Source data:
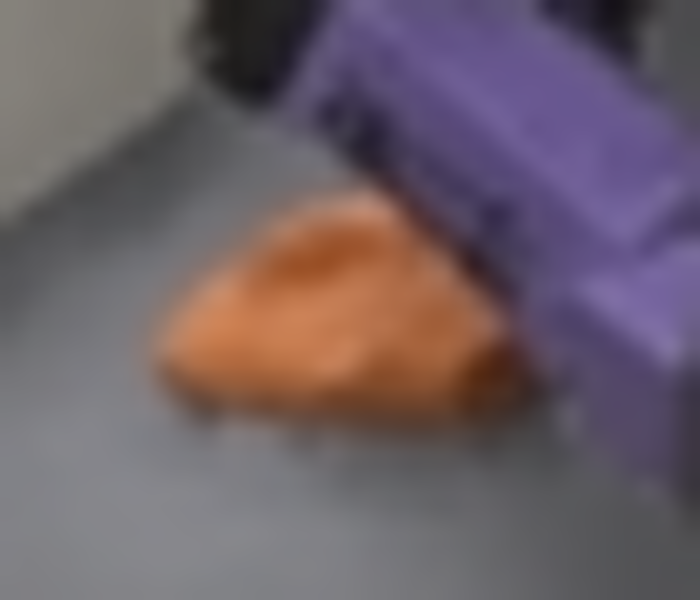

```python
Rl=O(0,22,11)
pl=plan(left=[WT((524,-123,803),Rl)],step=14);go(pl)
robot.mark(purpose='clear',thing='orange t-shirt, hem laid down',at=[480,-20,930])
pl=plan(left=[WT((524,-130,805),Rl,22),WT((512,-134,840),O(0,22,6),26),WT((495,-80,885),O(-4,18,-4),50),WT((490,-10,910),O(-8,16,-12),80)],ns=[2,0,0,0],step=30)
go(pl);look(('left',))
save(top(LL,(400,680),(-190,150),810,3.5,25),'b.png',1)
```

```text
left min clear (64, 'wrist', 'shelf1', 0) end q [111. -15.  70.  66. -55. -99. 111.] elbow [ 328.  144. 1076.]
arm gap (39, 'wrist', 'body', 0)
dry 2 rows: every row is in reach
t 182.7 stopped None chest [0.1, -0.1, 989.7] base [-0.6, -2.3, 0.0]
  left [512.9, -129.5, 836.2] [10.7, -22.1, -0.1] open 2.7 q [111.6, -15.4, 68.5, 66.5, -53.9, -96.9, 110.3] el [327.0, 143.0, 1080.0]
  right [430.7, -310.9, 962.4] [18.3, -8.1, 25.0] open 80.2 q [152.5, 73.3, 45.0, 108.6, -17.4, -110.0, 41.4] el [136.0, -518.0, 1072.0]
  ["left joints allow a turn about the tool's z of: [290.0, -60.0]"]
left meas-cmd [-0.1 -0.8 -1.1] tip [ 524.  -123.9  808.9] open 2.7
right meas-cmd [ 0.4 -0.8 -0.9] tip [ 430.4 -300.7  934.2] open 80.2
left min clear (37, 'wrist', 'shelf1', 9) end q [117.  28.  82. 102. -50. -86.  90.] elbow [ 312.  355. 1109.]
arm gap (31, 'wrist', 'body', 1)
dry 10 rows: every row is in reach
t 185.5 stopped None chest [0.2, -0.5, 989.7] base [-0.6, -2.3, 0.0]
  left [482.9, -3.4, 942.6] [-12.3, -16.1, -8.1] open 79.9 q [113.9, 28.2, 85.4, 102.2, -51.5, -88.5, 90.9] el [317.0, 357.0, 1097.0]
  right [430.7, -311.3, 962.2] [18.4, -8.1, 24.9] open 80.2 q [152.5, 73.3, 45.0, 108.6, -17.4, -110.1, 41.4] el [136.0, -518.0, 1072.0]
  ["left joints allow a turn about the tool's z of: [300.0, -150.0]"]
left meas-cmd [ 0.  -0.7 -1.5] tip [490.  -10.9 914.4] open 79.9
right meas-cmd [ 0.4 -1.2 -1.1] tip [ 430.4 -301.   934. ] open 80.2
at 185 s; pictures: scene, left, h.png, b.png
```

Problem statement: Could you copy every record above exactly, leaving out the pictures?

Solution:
```python
Rl=O(0,22,11)
pl=plan(left=[WT((524,-123,803),Rl)],step=14);go(pl)
robot.mark(purpose='clear',thing='orange t-shirt, hem laid down',at=[480,-20,930])
pl=plan(left=[WT((524,-130,805),Rl,22),WT((512,-134,840),O(0,22,6),26),WT((495,-80,885),O(-4,18,-4),50),WT((490,-10,910),O(-8,16,-12),80)],ns=[2,0,0,0],step=30)
go(pl);look(('left',))
save(top(LL,(400,680),(-190,150),810,3.5,25),'b.png',1)
```

```text
left min clear (64, 'wrist', 'shelf1', 0) end q [111. -15.  70.  66. -55. -99. 111.] elbow [ 328.  144. 1076.]
arm gap (39, 'wrist', 'body', 0)
dry 2 rows: every row is in reach
t 182.7 stopped None chest [0.1, -0.1, 989.7] base [-0.6, -2.3, 0.0]
  left [512.9, -129.5, 836.2] [10.7, -22.1, -0.1] open 2.7 q [111.6, -15.4, 68.5, 66.5, -53.9, -96.9, 110.3] el [327.0, 143.0, 1080.0]
  right [430.7, -310.9, 962.4] [18.3, -8.1, 25.0] open 80.2 q [152.5, 73.3, 45.0, 108.6, -17.4, -110.0, 41.4] el [136.0, -518.0, 1072.0]
  ["left joints allow a turn about the tool's z of: [290.0, -60.0]"]
left meas-cmd [-0.1 -0.8 -1.1] tip [ 524.  -123.9  808.9] open 2.7
right meas-cmd [ 0.4 -0.8 -0.9] tip [ 430.4 -300.7  934.2] open 80.2
left min clear (37, 'wrist', 'shelf1', 9) end q [117.  28.  82. 102. -50. -86.  90.] elbow [ 312.  355. 1109.]
arm gap (31, 'wrist', 'body', 1)
dry 10 rows: every row is in reach
t 185.5 stopped None chest [0.2, -0.5, 989.7] base [-0.6, -2.3, 0.0]
  left [482.9, -3.4, 942.6] [-12.3, -16.1, -8.1] open 79.9 q [113.9, 28.2, 85.4, 102.2, -51.5, -88.5, 90.9] el [317.0, 357.0, 1097.0]
  right [430.7, -311.3, 962.2] [18.4, -8.1, 24.9] open 80.2 q [152.5, 73.3, 45.0, 108.6, -17.4, -110.1, 41.4] el [136.0, -518.0, 1072.0]
  ["left joints allow a turn about the tool's z of: [300.0, -150.0]"]
left meas-cmd [ 0.  -0.7 -1.5] tip [490.  -10.9 914.4] open 79.9
right meas-cmd [ 0.4 -1.2 -1.1] tip [ 430.4 -301.   934. ] open 80.2
at 185 s; pictures: scene, left, h.png, b.png
```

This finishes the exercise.